If an electron’s charge is fundamental and cannot be divided, reader James Smith wondered, how can charges of particles such as quarks be fractions of an electron’s charge? “This has puzzled me for a long time,” he wrote.
Conover agrees that the concept is confusing. “While you’re correct that quarks have charges a fraction of the electron’s charge, the unusual thing about quarks is that they never appear alone,” she says. Quarks are always paired up with other quarks, such that their total charge is an integer multiple of the electron’s charge. “So we can never observe a single particle with a fractional charge,” Conover says. “As a result, scientists still consider the electron’s charge to be the fundamental unit of electric charge.”
Bubble over
Researchers proposed that blowflies might cool themselves by hanging a liquid droplet from their mouths and then, once the droplet has cooled some, take it in again, Susan Milius reported in “Blowflies use drool to keep their cool” (SN: 2/3/18, p. 12).

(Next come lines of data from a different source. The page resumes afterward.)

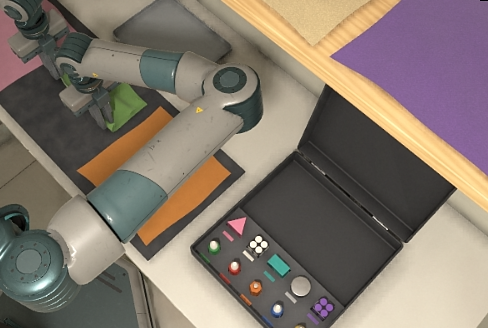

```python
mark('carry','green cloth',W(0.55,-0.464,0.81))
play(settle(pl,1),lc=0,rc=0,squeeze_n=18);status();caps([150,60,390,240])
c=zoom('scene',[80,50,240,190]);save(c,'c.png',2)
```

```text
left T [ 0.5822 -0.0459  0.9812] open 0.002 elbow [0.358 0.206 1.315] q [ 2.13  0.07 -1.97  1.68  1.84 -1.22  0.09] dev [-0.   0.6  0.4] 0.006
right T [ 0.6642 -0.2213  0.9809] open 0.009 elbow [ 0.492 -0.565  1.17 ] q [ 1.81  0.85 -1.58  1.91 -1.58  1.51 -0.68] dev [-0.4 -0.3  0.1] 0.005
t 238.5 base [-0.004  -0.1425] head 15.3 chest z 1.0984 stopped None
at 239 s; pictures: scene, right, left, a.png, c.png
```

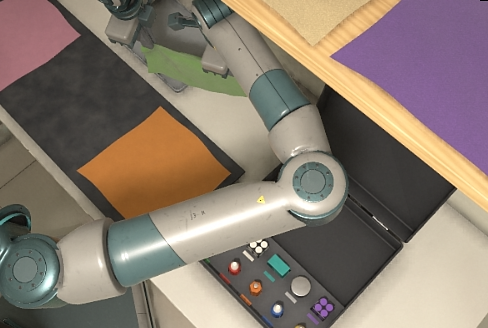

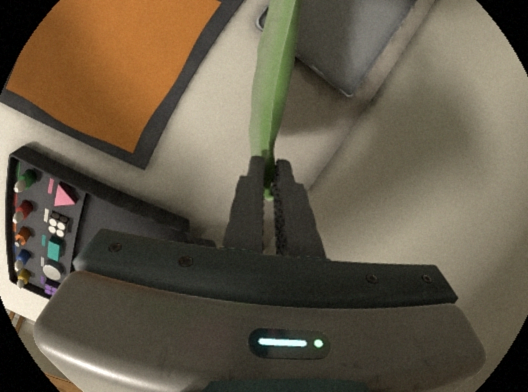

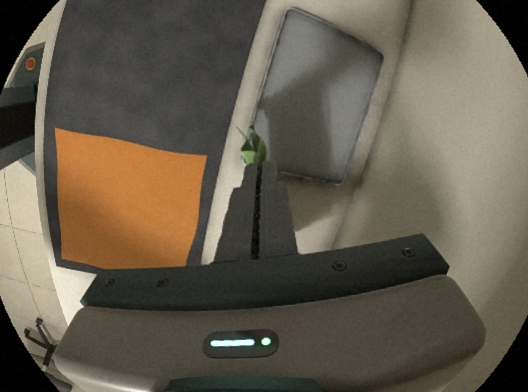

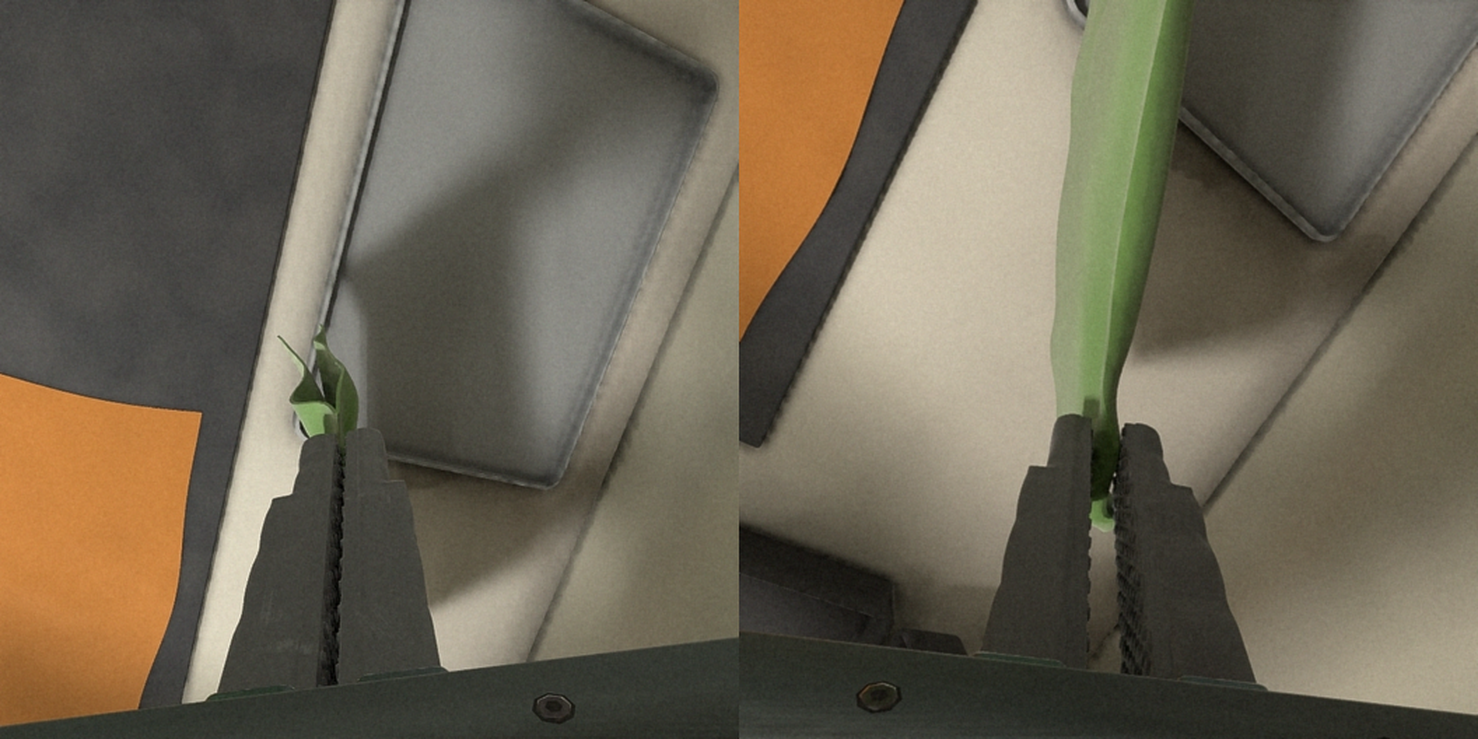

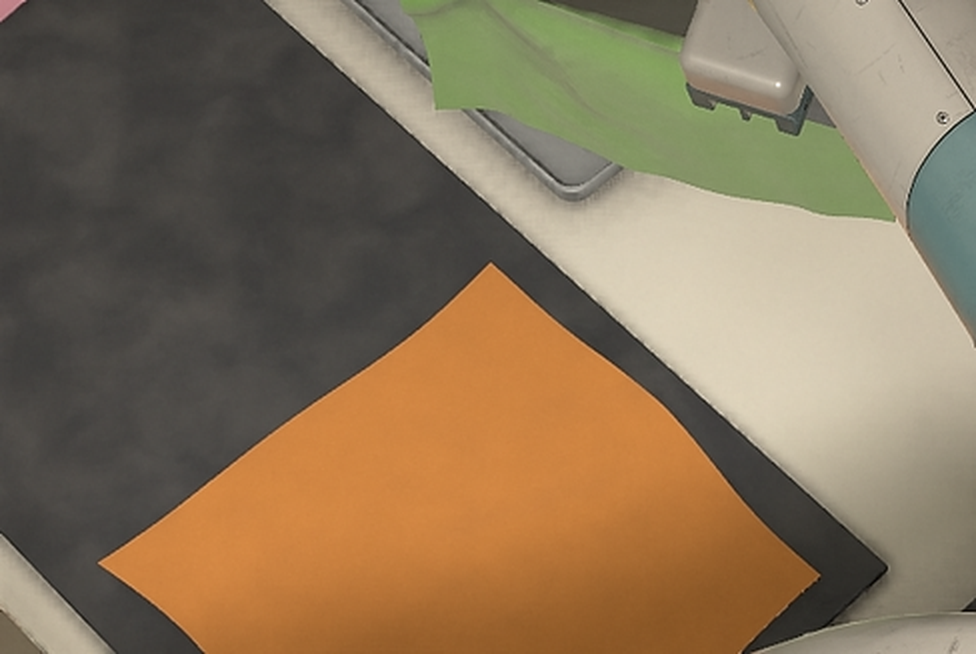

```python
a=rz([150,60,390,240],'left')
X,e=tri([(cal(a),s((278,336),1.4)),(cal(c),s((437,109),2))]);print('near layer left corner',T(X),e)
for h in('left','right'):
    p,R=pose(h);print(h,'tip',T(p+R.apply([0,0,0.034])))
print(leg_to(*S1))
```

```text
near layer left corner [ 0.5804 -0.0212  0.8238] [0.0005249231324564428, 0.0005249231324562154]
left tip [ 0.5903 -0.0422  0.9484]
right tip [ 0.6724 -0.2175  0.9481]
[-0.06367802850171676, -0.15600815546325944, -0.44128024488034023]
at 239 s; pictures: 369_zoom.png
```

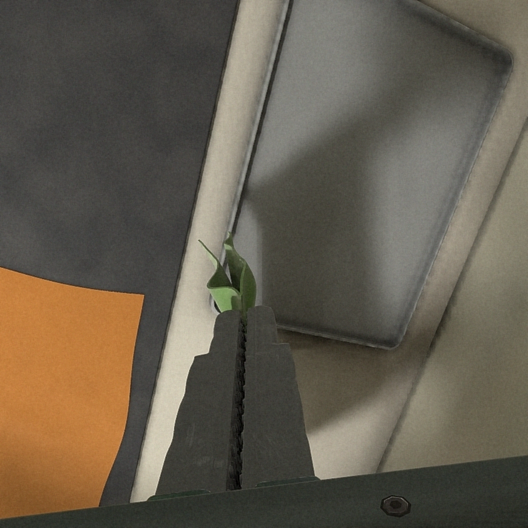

Reader and insect physiologist John Stoffolano objects to the researchers calling the process “drooling” and doubts that blowflies need cooling.
This process is called “bubbling,” says Stoffolano, of the University of Massachusetts Amherst who has published on the process. The blowflies are dangling droplets of liquid food that have been stored in a special organ called a crop, Stoffolano says. Water evaporates from exposed droplets, reducing a meal’s weight and concentrating nutrients, important considerations for a flying insect, he says.
The researchers who proposed the cooling idea are working bubbling into their thinking. “The fact that the behavior might be primarily dedicated to something else makes the story even more interesting,” says Denis Andrade of the Universidade Estadual Paulista in Brazil.